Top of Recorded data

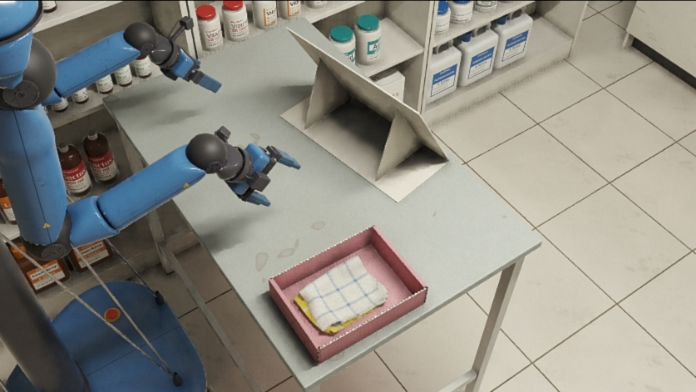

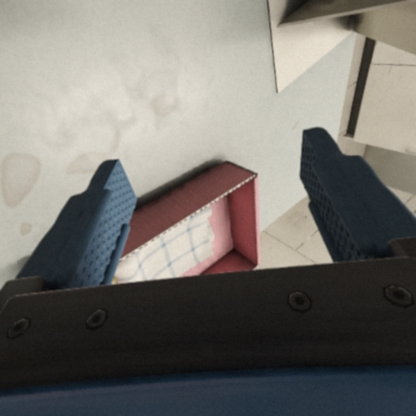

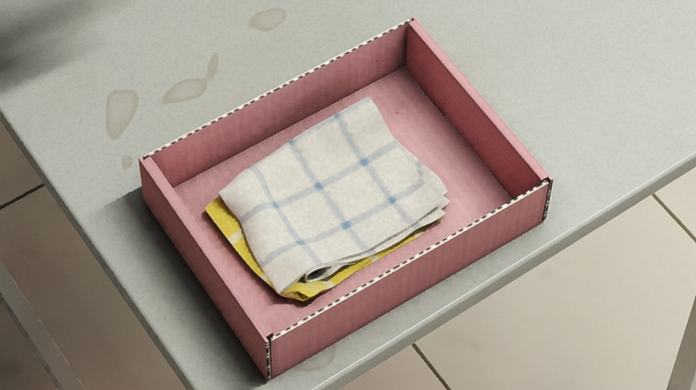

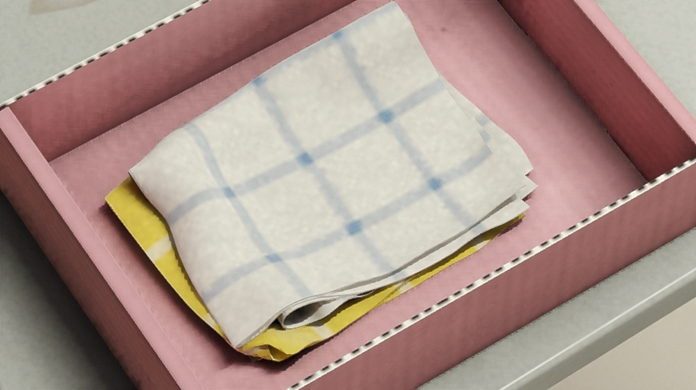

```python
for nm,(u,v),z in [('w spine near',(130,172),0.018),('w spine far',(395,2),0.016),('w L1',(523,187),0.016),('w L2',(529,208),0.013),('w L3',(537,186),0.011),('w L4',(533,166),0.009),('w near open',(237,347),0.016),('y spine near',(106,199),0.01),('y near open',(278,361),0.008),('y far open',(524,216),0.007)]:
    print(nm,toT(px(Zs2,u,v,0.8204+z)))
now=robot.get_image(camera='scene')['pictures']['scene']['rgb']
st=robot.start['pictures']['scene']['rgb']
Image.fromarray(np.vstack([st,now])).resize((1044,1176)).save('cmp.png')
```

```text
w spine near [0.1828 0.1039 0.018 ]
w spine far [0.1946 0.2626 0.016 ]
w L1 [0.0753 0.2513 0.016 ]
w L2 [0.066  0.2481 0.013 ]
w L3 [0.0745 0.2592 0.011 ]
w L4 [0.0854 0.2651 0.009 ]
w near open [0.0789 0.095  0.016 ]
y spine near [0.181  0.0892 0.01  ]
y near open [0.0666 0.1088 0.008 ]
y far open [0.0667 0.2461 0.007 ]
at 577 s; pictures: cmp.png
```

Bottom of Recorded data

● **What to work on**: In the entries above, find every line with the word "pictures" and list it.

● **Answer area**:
now=robot.get_image(camera='scene')['pictures']['scene']['rgb']
st=robot.start['pictures']['scene']['rgb']
at 577 s; pictures: cmp.png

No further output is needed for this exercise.